North Carolina, in fifth position for the most tech job postings, saw listings there inch up 2 percent. North Carolina is home to the Research Triangle – billed as the country’s largest research park and a global innovation center -- and a growing number of startups in addition to long-established companies. Its growth stemmed from employers including IBM, Lowe’s and Iqvia, a provider of advanced analytics, technology solutions and contract research services to the life sciences industry.

State Tech Job Postings From May To June

Michigan (36 percent), Tennessee (36 percent), Georgia (34 percent), Wisconsin (34 percent) and Colorado (32 percent) were the states with the largest increases in tech job postings between May and June.

Twenty-five states in total had double-digit growth, a reflection of the resilience of the tech industry, according to the Dice report, while two states – Indiana and Virginia – had the lowest growth at 12 percent.

“Texas (15 percent growth), powered by burgeoning tech scenes in Houston and Austin, has been showing robust growth that could place it in direct competition with California (20 percent) and New York (18 percent),” the report states. “The rise of remote work may also deliver more opportunity to up-and-coming tech hubs across the country, as technologists move to smaller cities with a lower cost of living, great amenities and none of the congestion and high rents that come with living in a major tech hub.”
Tulsa, Okla., is trying to lure workers through its Tulsa Remote program that gives $10,000 grants to “digital nomads” who relocate there and stay for at least one year, Dice noted.

“While Tulsa Remote is not necessarily unique, the future may see other cities adopting these types of programs to help foster their local tech ecosystem,” Dice said.

Emerging Tech Hubs Show Growth

Austin, Texas, and emerging tech hubs Raleigh and Charlotte in North Carolina experienced continued growth during the second quarter, but established tech hubs such as New York and San Francisco had declines even though they added new job postings totaling approximately 31,000 and 20,000, respectively, according to Dice.

Austin, at number three among U.S. cities for two tech job listings and known as “Silicon Hills” for its growing hub for tech companies and startups, saw 16 percent growth, led by the hiring plans of employers Charles Schwab, IBM, Amazon and Home Depot.

Raleigh, at number 16, had 9 percent growth in its listings, buoyed by top-hiring companies including Wells Fargo, IBM and Accenture. Number six Charlotte had 4 percent growth, with Deloitte, Bank of America and Microsoft among its top- hiring companies.

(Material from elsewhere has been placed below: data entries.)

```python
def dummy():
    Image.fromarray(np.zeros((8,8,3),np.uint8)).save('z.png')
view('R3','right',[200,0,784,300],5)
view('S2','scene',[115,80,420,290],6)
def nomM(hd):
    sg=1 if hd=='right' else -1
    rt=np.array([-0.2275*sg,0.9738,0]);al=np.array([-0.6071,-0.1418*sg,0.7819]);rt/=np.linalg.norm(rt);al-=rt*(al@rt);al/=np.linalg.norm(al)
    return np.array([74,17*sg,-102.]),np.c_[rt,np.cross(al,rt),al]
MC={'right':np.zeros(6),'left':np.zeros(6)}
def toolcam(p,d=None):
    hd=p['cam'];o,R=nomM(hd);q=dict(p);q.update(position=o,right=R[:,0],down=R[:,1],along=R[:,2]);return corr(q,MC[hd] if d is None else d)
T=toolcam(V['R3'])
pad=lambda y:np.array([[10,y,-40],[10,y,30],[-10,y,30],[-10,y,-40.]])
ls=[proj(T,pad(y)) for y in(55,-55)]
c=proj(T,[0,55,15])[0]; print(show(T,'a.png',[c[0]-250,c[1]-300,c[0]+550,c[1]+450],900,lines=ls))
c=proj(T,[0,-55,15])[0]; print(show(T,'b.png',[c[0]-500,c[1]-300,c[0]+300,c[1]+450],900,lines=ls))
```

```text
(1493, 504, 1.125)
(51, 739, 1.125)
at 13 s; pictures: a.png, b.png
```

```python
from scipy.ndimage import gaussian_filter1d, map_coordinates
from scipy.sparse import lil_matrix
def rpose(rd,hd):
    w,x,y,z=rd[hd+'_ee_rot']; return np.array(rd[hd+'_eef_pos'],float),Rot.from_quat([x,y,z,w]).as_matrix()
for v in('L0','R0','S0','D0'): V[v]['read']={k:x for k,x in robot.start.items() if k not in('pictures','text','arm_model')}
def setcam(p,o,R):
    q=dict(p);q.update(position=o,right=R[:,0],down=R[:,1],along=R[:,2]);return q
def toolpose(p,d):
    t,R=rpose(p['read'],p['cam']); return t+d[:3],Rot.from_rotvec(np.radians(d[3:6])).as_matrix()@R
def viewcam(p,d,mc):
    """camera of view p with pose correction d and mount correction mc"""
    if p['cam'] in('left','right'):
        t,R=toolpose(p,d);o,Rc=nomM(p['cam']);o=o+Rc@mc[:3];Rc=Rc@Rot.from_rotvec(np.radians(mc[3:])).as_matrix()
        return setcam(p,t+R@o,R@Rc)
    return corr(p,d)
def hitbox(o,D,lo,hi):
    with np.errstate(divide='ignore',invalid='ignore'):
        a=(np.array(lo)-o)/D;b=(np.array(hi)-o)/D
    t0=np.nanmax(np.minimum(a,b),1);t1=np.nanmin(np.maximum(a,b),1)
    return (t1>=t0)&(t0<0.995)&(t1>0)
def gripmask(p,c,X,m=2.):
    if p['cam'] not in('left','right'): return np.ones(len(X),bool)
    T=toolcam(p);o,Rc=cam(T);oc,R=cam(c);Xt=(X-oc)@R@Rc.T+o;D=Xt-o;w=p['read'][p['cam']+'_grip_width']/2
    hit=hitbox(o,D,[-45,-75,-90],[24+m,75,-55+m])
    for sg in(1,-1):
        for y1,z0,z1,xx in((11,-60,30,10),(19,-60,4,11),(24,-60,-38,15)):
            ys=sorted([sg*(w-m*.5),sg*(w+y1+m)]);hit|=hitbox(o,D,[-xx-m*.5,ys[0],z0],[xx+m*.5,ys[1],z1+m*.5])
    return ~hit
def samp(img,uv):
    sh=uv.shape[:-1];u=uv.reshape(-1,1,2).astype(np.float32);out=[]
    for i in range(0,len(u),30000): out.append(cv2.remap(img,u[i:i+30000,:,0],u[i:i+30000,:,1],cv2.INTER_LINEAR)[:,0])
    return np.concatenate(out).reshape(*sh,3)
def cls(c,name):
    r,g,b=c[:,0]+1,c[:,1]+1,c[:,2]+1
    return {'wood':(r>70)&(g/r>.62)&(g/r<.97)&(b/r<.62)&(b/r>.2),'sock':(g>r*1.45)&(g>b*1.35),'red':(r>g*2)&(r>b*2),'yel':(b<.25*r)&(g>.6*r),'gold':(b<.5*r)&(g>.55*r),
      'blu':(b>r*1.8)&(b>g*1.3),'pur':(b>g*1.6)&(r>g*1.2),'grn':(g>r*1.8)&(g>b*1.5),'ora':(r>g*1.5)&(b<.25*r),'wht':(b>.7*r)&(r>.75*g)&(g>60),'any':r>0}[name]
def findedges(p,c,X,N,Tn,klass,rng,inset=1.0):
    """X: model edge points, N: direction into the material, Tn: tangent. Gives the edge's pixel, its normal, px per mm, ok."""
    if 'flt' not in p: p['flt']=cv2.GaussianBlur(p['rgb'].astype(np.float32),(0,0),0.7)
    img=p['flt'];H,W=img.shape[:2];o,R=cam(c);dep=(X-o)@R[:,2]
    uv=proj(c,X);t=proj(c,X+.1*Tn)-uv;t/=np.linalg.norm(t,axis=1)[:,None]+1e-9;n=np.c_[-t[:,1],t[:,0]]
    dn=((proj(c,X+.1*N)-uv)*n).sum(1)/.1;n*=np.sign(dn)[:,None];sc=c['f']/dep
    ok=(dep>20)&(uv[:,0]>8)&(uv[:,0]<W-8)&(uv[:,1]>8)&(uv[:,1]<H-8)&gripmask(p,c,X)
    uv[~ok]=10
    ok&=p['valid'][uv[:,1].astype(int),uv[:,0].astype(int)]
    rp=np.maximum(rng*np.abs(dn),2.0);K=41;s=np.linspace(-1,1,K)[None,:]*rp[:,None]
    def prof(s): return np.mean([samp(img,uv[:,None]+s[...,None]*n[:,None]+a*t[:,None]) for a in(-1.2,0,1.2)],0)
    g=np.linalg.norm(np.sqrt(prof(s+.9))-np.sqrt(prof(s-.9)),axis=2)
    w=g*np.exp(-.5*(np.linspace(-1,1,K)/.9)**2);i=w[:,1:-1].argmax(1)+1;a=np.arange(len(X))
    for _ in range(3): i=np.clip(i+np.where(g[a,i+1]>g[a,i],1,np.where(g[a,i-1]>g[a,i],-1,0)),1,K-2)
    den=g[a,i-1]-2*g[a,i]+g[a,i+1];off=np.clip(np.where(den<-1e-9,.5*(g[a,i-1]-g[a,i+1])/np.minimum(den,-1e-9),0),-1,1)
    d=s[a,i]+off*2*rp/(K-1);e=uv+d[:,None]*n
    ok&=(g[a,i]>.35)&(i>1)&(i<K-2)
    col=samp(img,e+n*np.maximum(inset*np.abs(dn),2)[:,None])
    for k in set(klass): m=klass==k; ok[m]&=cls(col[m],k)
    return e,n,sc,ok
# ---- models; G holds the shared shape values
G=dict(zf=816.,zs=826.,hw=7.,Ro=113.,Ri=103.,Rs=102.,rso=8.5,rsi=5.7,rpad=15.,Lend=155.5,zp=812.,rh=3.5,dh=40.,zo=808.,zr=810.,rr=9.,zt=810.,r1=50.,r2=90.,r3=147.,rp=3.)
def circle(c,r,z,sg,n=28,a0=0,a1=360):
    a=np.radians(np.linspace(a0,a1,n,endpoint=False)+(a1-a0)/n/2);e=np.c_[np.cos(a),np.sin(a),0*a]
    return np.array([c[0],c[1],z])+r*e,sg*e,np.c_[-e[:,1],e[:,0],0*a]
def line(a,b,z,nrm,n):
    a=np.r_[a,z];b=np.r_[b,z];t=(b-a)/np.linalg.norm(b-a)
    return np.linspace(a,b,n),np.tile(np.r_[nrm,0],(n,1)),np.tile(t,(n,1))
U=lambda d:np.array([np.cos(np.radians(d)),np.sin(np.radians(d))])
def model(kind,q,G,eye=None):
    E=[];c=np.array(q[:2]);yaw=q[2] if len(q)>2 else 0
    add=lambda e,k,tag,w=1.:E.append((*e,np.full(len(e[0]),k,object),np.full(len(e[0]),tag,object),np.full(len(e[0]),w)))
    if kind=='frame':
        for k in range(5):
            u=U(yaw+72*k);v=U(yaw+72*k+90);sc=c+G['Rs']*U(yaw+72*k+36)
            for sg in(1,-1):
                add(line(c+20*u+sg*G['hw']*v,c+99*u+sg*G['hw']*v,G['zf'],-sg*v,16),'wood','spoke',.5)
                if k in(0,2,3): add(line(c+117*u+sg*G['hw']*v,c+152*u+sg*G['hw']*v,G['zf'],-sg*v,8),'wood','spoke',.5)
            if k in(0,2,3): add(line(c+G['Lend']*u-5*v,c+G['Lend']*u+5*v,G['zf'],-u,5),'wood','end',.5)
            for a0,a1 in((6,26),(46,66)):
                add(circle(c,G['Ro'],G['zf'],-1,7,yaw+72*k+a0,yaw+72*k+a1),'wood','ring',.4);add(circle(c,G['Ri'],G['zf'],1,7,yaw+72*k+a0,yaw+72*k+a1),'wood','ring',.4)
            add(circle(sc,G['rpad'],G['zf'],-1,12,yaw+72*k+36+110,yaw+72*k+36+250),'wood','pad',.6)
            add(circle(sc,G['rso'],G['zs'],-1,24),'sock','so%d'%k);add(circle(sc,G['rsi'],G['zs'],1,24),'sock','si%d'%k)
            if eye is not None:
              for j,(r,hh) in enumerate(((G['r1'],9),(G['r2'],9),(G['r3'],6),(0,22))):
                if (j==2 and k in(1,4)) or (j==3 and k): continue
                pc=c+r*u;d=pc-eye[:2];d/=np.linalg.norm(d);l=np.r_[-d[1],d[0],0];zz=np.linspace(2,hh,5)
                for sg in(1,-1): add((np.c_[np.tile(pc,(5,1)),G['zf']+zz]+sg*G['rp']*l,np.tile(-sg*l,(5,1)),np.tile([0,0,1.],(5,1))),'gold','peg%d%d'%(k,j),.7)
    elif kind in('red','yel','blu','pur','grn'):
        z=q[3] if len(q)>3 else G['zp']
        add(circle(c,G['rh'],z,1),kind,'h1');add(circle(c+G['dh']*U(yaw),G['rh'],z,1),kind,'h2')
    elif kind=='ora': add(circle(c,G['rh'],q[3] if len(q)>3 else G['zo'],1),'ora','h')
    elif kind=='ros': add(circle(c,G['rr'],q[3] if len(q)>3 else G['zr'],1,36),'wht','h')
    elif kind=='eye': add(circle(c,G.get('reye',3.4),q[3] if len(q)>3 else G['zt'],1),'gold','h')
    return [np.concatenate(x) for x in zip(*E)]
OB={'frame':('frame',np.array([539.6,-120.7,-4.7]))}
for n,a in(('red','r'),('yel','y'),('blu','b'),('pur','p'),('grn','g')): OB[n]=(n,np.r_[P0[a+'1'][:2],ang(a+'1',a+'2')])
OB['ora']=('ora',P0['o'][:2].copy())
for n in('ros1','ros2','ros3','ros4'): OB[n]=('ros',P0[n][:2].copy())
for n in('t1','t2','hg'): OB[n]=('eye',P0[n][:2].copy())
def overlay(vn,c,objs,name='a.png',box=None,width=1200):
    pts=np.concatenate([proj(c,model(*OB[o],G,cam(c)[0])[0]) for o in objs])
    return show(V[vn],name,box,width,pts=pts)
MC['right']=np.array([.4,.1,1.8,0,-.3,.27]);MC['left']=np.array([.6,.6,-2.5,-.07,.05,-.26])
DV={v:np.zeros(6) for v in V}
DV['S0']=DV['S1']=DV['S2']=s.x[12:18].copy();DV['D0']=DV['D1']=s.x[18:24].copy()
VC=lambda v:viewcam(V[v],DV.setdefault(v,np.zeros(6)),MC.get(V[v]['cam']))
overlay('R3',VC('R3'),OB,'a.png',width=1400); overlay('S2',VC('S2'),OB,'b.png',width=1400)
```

Other emerging tech hubs that showed growth were 19th-ranked Arlington and 29th-ranked Richmond, Va., with 28 percent and 33 percent growth, respectively. In addition to Amazon, Arlington’s growth is attributed to companies including General Dynamics and Booz Allen Hamilton.

New York City and San Francisco, ranked in the top two for tech job postings, each saw 32 percent drops in their second-quarter openings.

Tech Job Postings By City From May to June

June job listing volumes jumped drastically at the city level compared to May.

“This is true with those cities which posted Q2 declines, but also with those that showed growth in Q2,” Dice said. “In fact, while some cities are beginning to return to job-posting volumes that are consistent with pre-(coronavirus) levels, others are growing their tech demand to new heights.”

Pittsburgh saw the largest growth in tech job postings from May to June at 44 percent, followed by San Francisco (42 percent), Boston (39 percent) and Denver and Atlanta each at 36 percent.

Among the top 25 cities for second-quarter job posting volume, Arlington, Va., showed the slowest growth for listings from May to June with 5 percent growth.